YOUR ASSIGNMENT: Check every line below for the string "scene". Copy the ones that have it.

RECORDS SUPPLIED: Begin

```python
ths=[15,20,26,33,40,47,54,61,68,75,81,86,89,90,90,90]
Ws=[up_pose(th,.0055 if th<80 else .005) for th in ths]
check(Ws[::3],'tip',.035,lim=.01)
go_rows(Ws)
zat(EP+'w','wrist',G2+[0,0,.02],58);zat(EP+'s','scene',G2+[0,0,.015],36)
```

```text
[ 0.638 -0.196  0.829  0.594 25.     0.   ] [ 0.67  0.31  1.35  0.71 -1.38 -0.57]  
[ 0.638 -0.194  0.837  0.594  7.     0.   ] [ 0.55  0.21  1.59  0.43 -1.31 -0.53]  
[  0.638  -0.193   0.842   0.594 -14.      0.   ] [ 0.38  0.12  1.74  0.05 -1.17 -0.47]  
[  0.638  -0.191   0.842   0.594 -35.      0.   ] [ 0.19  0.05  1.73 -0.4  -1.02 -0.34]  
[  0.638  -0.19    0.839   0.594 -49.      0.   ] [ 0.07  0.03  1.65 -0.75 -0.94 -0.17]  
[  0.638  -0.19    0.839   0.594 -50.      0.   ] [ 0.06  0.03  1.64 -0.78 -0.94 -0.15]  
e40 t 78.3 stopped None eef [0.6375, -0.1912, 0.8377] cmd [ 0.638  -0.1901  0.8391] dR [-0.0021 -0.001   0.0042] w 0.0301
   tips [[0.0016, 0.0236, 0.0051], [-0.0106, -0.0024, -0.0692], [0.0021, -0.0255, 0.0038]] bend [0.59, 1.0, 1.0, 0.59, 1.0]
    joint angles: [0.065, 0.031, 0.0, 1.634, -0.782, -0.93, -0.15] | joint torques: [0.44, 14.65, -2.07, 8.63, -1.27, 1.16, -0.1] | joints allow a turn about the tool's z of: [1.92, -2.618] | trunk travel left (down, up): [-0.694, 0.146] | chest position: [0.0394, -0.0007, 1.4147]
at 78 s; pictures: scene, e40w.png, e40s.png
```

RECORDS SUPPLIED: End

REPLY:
zat(EP+'w','wrist',G2+[0,0,.02],58);zat(EP+'s','scene',G2+[0,0,.015],36)
at 78 s; pictures: scene, e40w.png, e40s.png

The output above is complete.